The authors describe the experience of a single military surgeon at a unique military civilian partnership (MCP). A single surgeon staffed two MTFs, an Army MTF, where the surgeon took trauma call as well as a Navy MTF, an outpatient surgical center. The surgeon also took call at a civilian trauma center (CTC), a level two trauma center, as a “volunteer faculty” member under the direct supervision of civilian trauma surgeons. Case logs were submitted to the contractor responsible for calculating KSA scores and results were reported. Billing data for the two MTFs were also submitted and KSA scores calculated. Data regarding time spent at each hospital and acuity of cases was collected and analyzed.
The military surgeon spent a total of 504 hours at the CTC, 816 hours at the Army MTF and 912 hours at the Navy MTF. 54 procedures were performed at the Navy MTF, 52 at the Army MTF and 50 at the CTC; 6 of these were emergent trauma cases and were done entirely at the CTC. Despite spending less time at the CTC and performing roughly the same number of cases at each, the surgeon generated as many KSA points at the CTC as at the MTFs combined whether calculated from billing data (5954 vs 5395, p = 0.19) or case log data (5954 vs 8534, p =.5). The surgeon generated more KSAs per hour and per case at the CTC than at either MTF. Interestingly, KSA Data generated from billing data and case logs varied significantly suggesting ongoing issues with gathering accurate billing data from MTFs.

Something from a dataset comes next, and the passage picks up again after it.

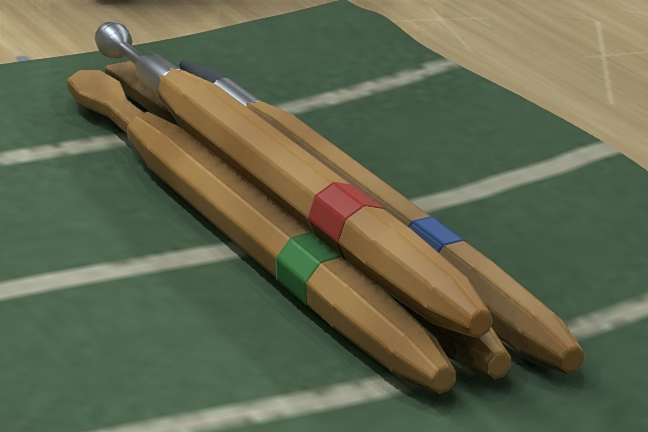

There are several limitations to this research. Most importantly, the unique nature of this specific MCP as well as the single surgeon design significantly limits generalizability. This study further highlights the potential pitfalls of reliance on billing data to calculate KSA scores given the differences in calculated scores seen in case log versus billing data and raises important questions regarding the optimal amount of time military surgeons should spend at MCPs vs MTFs. Prior research has demonstrated the utility of MCPs to ongoing readiness training. This paper reinforces the importance of MCPs to ongoing readiness and continues to aid in the development of best practices for successful MCPs.